Leif Olsen, Thomas Edison Charter School 7th Grader
Terry Bright has spent most of his life in the shadows of Cache Valley’s mountains – riding horses, fishing on the Green River, and hunting deer; however, his life story is as rapid and winding as the Green River that he loves so much.
Terry Bright served in the Vietnam War from April 1967 to April 1968. His experience is one that he will never forget. Terry says his view of life was changed and a better understanding of death occurred.
When leaders were chosen, Terry volunteered to be the squadron leader. “I did it because all the guys in my squad were from Chicago, New York, and LA. . . . they didn’t know what it meant when the birds quit singing, and the frogs quit croaking and the crickets quit cricking,” Terry said. “They had no idea what that was! I was a country bumpkin from Cache Valley, Utah. I knew what it meant.”
“We were out on patrol every day,” Terry said. “We patrolled in the day, and the Koreans patrolled at night.”
Terry guarded a 23-mile pipeline, running from the army and air force base. He served in the 226 Supply and Transportation Squadron. Before Terry was deployed, he said he thought he was the toughest guy on the block.
“I first thought I was bullet proof. When I first saw the dead bodies, my opinion changed a lot,” he said.
Three weeks into his deployment, he received his favorite companion on the job – Moe the monkey. Terry said he definitely made his year in Vietnam much easier.
“I trained him to be a scout,” Terry said. “To find booby traps and landmines, and stuff like that.”
Terry says the traps set had a wire across the ground that was connected to a grenade. The wire was wrapped around the grenade pin, so when a soldier walked across the wire it pulled the pin and the explosion killed soldiers. Terry said Moe was trained to smell the chemicals and see the wire; he saved lives.
“He is one of the reasons I am here, and all of my squad,” Terry says. “I never lost a man. It was awesome.”
Terry was one of the luckiest soldiers on his base. One night, he was stationed at a military base where he and his squad were guarding drum fields. On a night in January 1968, enemy soldiers attacked not just the base Terry was stationed, but every military base, several Vietnamese villages, and the U.S. Embassy in South Vietnam.

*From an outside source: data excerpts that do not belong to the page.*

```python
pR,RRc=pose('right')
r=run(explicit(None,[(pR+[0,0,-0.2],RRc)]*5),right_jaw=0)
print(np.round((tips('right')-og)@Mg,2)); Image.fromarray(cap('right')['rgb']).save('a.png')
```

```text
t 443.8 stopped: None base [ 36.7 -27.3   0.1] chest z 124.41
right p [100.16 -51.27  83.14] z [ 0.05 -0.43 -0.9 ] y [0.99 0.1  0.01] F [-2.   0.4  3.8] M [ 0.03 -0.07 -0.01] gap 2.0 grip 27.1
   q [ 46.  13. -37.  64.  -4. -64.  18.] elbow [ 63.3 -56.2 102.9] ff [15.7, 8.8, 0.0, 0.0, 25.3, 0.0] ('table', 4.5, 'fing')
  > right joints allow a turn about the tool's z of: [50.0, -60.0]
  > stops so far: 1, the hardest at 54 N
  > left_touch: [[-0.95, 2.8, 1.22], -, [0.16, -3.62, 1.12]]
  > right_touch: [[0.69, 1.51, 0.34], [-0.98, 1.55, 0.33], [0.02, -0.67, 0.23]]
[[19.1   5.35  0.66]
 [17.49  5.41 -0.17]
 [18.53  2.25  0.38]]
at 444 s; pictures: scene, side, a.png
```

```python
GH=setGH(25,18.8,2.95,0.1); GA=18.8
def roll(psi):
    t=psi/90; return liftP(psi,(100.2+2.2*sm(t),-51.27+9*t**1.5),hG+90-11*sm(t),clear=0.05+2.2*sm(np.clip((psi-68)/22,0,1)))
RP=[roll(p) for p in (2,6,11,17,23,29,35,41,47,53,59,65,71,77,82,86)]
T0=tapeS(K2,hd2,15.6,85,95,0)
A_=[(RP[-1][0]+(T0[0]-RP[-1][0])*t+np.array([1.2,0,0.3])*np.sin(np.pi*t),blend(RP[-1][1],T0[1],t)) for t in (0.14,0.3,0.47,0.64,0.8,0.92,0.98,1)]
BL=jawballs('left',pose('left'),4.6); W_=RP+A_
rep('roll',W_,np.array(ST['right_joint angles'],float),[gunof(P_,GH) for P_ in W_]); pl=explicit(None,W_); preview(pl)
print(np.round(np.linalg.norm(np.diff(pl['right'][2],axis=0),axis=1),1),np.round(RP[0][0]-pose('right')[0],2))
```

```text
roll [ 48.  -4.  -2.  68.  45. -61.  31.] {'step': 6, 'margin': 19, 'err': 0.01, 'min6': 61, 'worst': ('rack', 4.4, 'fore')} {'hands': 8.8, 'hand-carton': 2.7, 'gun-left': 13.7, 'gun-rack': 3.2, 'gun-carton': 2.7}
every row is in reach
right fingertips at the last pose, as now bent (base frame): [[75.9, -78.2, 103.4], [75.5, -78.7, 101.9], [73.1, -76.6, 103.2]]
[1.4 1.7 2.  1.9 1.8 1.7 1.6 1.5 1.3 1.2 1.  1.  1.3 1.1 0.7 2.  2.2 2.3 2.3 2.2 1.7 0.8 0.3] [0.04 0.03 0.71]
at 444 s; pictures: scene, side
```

It was called The Tet Offensive, and it was a turning point in the Vietnam War. Terry said “the NVA (North Vietnamese regular army) hit every major military base in South Vietnam at the same time. They killed the 632 Artillery Unit, who were 20-something miles north of us, and they killed every single person in there. It was about a company size . . . 200 guys”.
Although Moe was not with Terry during his guard duty, he was asleep at their tent and also made it out alive. Terry and his squad were the lone survivors on their base. After the mortar rounds, Terry remembered that his squad “went and hid like rat(s) in a bunker, me and five guys…The only 5 guys to make it out of the perimeter alive.”
“We sandbagged the gun ports closed so they couldn’t throw hand grenades in and we sandbagged the door closed and they threw a sack charge down and it blew the door down, but I hurried and sandbagged it back up,” Terry said. “Me and my five guys were the only ones that made it out alive.”
Although Terry now lives safely in the depths of Cache Valley, his story should never be forgotten. Terry is a Vietnam War veteran!